Bases: apache_beam.coders.coders.Coder

encode(st: schrodinger.structure._structure.Structure) bytes

Encodes the given object into a byte string.

decode(mae_bytes: bytes) schrodinger.structure._structure.Structure

Decodes the given byte string into the corresponding object.

is_deterministic()

Whether this coder is guaranteed to encode values deterministically.

A deterministic coder is required for key coders in GroupByKey operations to produce consistent results.

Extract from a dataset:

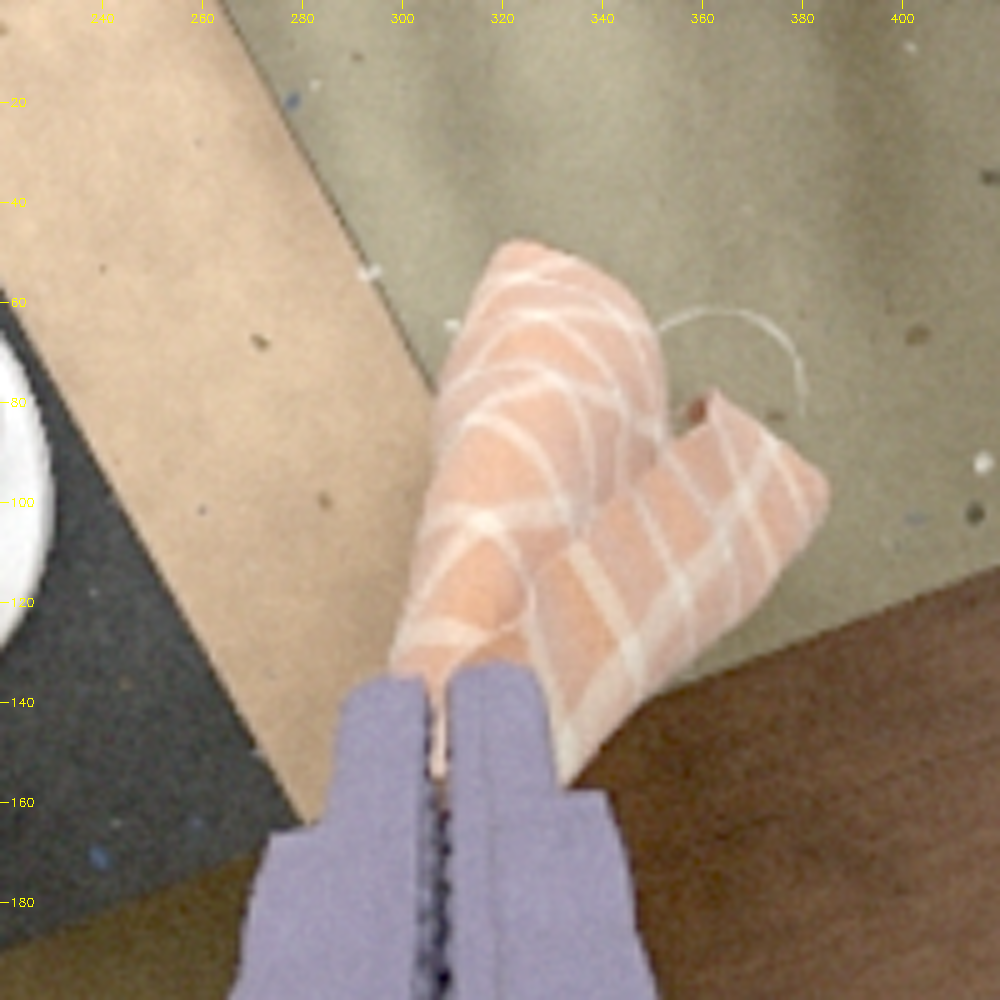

For example, note that the default coder, the PickleCoder, is not deterministic: the ordering of picked entries in maps may vary across executions since there is no defined order, and such a coder is not in general suitable for usage as a key coder in GroupByKey operations, since each instance of the same key may be encoded differently.

Returns:

Whether coder is deterministic.

as_deterministic_coder(step_label, error_message=None)

Returns a deterministic version of self, if possible.

Otherwise raises a value error.

decode_nested(encoded)

Uses the underlying implementation to decode in nested format.

encode_nested(value)

Uses the underlying implementation to encode in nested format.

estimate_size(value)

Estimates the encoded size of the given value, in bytes.

Dataflow estimates the encoded size of a PCollection processed in a pipeline step by using the estimated size of a random sample of elements in that PCollection.

The default implementation encodes the given value and returns its byte size. If a coder can provide a fast estimate of the encoded size of a value (e.g., if the encoding has a fixed size), it can provide its estimate here to improve performance.

Arguments:

value: the value whose encoded size is to be estimated.

Returns:

The estimated encoded size of the given value.

classmethod from_runner_api(coder_proto: Type[apache_beam.coders.coders.CoderT], context: org.apache.beam.model.pipeline.v1.beam_runner_api_pb2.Coder) apache_beam.coders.coders.CoderT

Converts from an FunctionSpec to a Fn object.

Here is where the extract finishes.